Продали меня в Лейпциге с аукциона немцу-арендатору, вроде наших кулаков бывших. Пузатый, глаза навыкат, пощупал меня за хребтовину, стукнул разок по шее для приблизительности: гожусь! Взял вместе с Егориями да и загнал на ферму коров доить, сволочуга! Хоть бы на какую другую работенку – землю ли пахать, за лошадьми ли смотреть, а он, нет тебе, на коров поставил! Да еще наказал, чтоб на дойку коров выходил я со всеми Егориями, при погонах и протчая. Я полез было в амбицид, но… уговорили. Насовали под микитки, утихомирился!.. Ох, клял же я в ту пору грешную Дашу!

Степан захохотал:

– Ну а Даша-то при чем тут?

– При своей статье, – ответил Трофим. – Если бы не свихнулась, разве бы я дался немцам живым в руки? Ни в жисть!

Под кустами черемух гомозились куры, зарываясь от зноя в прохладный чернозем. Победно драл горло красногрудый петух, озирая янтарным круглым глазом свое пернатое семейство. Терпко пахло ивняком, рыбьей чешуей от шаровар деда Трофима, сыростью мутных вод, а откуда-то со стороны несло гарью потухшего костра.

– По-о-ода-айте па-а-ро-ом!..

Трофим выругался, поцарапал в затылке, сдвинув старую кепчонку на лоб, меланхолично ответил:

– Ить говорил же, не подам! До чего же настырная баба! Душу вымотает, а настоит на своем.

Ну, паря, дою неделю, дою две, месяц, год, два года!.. И вот, поимей в виду, возлюбил коров, что людей. Понимал их с первого мыка, с вилюжины хвоста, по глазу. И коровы возлюбили меня. Но, сказать правду, не одни коровы. Подвернулась тут бабенка, пухленькая немочка. «Идем, – грит, – Иван, – нас всех там величали Иванами, хотя я и Трофим, – идем, – грит, – Иван, в пивную, повесели публику танцами. Видала, как ты плясал выпивши». И тут я не ударил в грязь лицом. Показал им, как трещит пол под русскими каблуками. Ни один немец не выдержал конкурса в танце. Хо-хо!..

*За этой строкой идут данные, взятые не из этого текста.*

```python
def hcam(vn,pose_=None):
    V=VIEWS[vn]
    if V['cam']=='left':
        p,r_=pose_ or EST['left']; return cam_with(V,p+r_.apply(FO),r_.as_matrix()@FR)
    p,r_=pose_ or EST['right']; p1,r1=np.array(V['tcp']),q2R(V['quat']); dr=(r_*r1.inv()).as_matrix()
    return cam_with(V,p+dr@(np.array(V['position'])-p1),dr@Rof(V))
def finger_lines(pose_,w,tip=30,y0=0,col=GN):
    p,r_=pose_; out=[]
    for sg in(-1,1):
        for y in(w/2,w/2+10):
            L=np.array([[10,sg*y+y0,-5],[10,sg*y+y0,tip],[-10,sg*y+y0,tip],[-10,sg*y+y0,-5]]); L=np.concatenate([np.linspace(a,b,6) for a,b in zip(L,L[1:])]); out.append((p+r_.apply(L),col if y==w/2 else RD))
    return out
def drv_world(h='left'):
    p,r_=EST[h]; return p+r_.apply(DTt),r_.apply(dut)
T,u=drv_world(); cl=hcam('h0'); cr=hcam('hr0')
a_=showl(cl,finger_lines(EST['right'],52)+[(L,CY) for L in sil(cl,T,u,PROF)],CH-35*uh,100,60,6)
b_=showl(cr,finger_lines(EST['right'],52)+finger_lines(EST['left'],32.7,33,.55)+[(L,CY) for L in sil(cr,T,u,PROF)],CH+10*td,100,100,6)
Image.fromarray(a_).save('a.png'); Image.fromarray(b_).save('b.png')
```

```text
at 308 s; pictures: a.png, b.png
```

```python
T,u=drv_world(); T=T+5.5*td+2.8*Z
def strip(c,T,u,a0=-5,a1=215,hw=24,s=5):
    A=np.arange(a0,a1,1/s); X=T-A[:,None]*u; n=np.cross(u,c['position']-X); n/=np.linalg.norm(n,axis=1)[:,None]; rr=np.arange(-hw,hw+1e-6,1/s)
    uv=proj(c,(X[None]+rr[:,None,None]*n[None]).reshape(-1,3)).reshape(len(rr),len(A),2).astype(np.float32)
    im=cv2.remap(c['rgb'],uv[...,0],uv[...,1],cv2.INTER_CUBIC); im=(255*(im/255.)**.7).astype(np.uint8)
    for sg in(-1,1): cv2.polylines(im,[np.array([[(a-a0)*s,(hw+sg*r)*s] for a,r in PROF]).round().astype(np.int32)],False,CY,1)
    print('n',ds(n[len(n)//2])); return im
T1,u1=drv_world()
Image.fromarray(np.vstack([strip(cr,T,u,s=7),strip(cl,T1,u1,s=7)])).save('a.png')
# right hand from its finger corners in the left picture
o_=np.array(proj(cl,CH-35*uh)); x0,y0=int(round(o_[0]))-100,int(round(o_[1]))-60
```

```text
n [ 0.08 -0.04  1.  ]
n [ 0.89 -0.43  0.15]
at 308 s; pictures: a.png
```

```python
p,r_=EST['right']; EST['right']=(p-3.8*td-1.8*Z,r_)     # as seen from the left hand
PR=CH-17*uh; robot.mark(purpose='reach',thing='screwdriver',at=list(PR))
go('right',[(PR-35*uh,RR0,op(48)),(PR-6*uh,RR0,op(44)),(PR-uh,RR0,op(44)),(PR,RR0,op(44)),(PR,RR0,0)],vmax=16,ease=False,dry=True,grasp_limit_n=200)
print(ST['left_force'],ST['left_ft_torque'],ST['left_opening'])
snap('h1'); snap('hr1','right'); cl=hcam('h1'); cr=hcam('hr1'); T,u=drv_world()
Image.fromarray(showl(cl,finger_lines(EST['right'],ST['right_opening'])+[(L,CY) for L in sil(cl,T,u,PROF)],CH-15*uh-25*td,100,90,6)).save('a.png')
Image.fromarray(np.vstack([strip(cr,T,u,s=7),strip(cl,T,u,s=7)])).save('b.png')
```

И вот, что ты думаешь, втюрилась в меня та немочка, не оторвать. А я из сердца не мог вытравить Дашу. В мыслях-то и коров доил с ней, неверной! Но, думаю, до коих пор буду сохнуть по паскуднице? Взял да и сошелся с немкой. Живу год, два, а все нет-нет да и вспомню про Россию-матушку и особливо про нашу сторонушку сибирскую. Тянет родное гнездовище, хоть на том гнездовище ни соломины твоей нет.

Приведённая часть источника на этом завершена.